Coverdale spoke of his and his church’s struggle to achieve their vision for the Family Community Life Center, which now includes the development of affordable housing, on vacant land donated by the church. The vision is not shared by many in the wider community, nor by those in power, he said. Obstacles have been put before the church for decades, Coverdale said.

“No one would help us,” he said, though the project would clearly benefit the entire community, which is in need of affordable housing and a community center. But he and First Baptist Church never gave up the goal, he said.

As King wrote in his letter to fellow clergy members, penned in a Birmingham, Alabama jail cell in 1963, Coverdale said, we are all called to step out and step up, to speak truth to power and fight for what is right.

“We have chaos already,” Coverdale said. “Why not move from chaos to community?”

East End Voter Coalition Chairman Robert “Bubbie” Brown gave opening and closing remarks. The coalition was formed years ago to work to boost voter participation, especially in the Black community, which traditionally had a poor turnout at the polls, Brown said.
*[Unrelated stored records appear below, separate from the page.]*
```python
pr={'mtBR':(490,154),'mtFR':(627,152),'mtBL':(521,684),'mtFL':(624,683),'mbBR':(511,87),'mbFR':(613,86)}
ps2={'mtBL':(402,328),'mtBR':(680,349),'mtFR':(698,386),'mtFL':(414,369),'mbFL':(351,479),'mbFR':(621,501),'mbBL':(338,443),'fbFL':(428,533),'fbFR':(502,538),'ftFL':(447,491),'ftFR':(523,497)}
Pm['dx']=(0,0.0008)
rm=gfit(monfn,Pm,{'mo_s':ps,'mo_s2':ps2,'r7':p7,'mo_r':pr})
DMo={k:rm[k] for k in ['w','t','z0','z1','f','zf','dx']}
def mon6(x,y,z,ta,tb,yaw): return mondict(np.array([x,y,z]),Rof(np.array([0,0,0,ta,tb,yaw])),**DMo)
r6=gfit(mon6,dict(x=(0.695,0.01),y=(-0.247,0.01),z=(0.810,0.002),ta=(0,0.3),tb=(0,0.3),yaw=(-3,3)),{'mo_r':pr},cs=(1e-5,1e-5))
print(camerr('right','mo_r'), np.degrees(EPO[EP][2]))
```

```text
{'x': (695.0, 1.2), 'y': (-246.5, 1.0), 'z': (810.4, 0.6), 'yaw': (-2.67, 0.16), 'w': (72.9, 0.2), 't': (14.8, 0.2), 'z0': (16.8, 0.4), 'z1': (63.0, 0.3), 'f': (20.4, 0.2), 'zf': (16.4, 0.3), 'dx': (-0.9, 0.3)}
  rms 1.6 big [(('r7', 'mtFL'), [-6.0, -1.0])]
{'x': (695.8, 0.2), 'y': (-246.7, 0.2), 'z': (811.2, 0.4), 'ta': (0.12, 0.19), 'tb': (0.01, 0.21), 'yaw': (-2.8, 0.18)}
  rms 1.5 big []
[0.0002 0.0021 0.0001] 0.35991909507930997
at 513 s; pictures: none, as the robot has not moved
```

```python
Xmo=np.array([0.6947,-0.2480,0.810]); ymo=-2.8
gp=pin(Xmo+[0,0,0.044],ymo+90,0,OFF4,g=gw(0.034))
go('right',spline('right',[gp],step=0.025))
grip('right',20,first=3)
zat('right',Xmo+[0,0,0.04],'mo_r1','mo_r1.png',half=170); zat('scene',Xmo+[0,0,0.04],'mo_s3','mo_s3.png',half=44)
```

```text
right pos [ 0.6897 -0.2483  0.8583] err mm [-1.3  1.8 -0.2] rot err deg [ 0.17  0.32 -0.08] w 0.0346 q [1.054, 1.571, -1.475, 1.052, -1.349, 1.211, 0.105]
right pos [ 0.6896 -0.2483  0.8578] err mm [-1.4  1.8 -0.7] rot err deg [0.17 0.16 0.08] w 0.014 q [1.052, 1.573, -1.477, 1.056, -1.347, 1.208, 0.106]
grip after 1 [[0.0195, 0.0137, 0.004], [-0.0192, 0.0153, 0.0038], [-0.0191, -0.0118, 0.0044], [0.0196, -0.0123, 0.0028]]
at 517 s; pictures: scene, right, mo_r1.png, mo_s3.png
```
Brown also read an original poem, titled “Inherent Paranoia,” a reflection on inner thoughts and fears, and our collective belief systems, that hold people back, prevent change and sustain racial inequities.

Pastor Montez Johnson of First Baptist Church gave the invocation and benediction for yesterday’s event.

Ted Turpin provided musical accompaniment on the keyboard and, with Brown, led the audience in singing “Lift Every Voice and Sing,” a hymn dubbed the Negro national anthem by the NAACP in 1919.